In ruling in Ann’s favor, the court applied and interpreted section 187(2)(b) of the Restatement (Second) of Conflict of Laws. This provision, said the court, provides that the “[t]he validity of a marriage will be determined by the local law of the state which, with respect to the particular issue, has the most significant relationship to the spouses and the marriage.” In the court’s view, Ohio had the most significant relationship because Ann and Douglas’s marriage was solemnized there and both lived there as husband and wife. Furthermore, Rita and Douglas lived in Oho from 1985 to 2003 after their Nevada marriage.  The court said that although Douglas worked in Michigan, that state does not have a significant relationship to either of the wives or their marriages.

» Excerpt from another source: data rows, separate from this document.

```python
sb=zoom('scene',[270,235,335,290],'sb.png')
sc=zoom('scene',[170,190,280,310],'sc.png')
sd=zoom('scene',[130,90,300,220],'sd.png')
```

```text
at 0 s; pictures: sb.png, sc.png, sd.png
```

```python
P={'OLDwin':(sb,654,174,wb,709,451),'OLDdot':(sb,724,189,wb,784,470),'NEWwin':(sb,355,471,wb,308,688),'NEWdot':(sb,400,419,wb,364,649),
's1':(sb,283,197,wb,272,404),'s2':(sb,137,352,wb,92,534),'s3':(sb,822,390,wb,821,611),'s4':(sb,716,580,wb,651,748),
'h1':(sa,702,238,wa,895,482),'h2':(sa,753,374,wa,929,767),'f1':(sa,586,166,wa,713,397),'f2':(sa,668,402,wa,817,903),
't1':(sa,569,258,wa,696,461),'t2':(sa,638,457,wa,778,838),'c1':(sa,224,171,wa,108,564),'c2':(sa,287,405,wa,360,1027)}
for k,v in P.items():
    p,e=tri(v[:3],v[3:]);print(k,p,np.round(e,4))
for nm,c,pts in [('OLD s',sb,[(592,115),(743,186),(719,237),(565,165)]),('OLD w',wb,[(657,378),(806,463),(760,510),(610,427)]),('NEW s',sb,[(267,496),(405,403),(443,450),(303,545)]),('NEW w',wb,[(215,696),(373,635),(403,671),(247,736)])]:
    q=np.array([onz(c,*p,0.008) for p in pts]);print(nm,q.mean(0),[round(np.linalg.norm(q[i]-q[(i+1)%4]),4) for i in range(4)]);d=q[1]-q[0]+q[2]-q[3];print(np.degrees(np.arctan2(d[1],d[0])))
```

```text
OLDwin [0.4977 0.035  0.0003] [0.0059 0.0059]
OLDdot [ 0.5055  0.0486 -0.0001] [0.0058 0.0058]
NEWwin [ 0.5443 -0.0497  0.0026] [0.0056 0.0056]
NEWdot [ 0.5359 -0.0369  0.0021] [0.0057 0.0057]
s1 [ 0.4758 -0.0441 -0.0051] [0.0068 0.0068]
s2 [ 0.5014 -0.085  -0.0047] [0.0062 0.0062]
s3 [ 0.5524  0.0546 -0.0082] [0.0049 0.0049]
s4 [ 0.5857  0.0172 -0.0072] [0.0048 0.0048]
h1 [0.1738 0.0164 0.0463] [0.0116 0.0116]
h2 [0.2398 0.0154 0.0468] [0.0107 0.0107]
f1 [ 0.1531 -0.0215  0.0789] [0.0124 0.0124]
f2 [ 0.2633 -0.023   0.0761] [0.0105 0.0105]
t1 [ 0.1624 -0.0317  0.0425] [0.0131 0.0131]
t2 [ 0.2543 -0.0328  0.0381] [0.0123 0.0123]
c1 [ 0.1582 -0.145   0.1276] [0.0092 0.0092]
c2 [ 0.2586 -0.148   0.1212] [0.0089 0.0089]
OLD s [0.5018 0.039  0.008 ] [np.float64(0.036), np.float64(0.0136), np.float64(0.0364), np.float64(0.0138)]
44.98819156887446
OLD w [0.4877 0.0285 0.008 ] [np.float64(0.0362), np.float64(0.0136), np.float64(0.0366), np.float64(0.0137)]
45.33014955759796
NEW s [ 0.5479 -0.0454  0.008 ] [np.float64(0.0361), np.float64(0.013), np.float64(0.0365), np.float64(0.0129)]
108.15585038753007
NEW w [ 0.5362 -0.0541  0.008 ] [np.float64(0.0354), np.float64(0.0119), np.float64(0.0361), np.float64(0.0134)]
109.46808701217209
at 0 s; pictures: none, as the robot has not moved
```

The court also said that Ohio law evidences a policy of protecting individuals like Ann from bearing the burden of proof. Application of Michigan law, which would place the burden on Ann to demonstrate she was not divorced from Douglas, would be contrary to this policy.  Ohio’s presumption in favor of the continuation of the first marriage demonstrates a fundamental policy pf that state and application of Michigan law pursuant to the choice of law provision would be contrary to that fundamental policy. Finally, the court said that Ohio has a material greater interest than Michigan in determining whether Ann or Rita is Douglas's surviving spouse.  The reason for this is that none of the Michigan entities involved in the litigation  has an interest in which claimant prevails. Ohio has a fundamental policy of protecting married persons from the consequences of their spouse entering into a subsequent marriage where it is not clear whether the prior marriage was dissolved. Enforcing the choice of law provision and applying Michigan law would be contrary to this fundamental policy. The court concluded that Ohio a materially greater interest than Michigan in the determination of which woman is entitled to receive the survivor’s benefits. “Consequently, this is one of the rare cases which fits within the exception described in section 187(2)(b).” The Sixth Circuit opinion can be found by clicking here (last visited May 27, 2006, reo).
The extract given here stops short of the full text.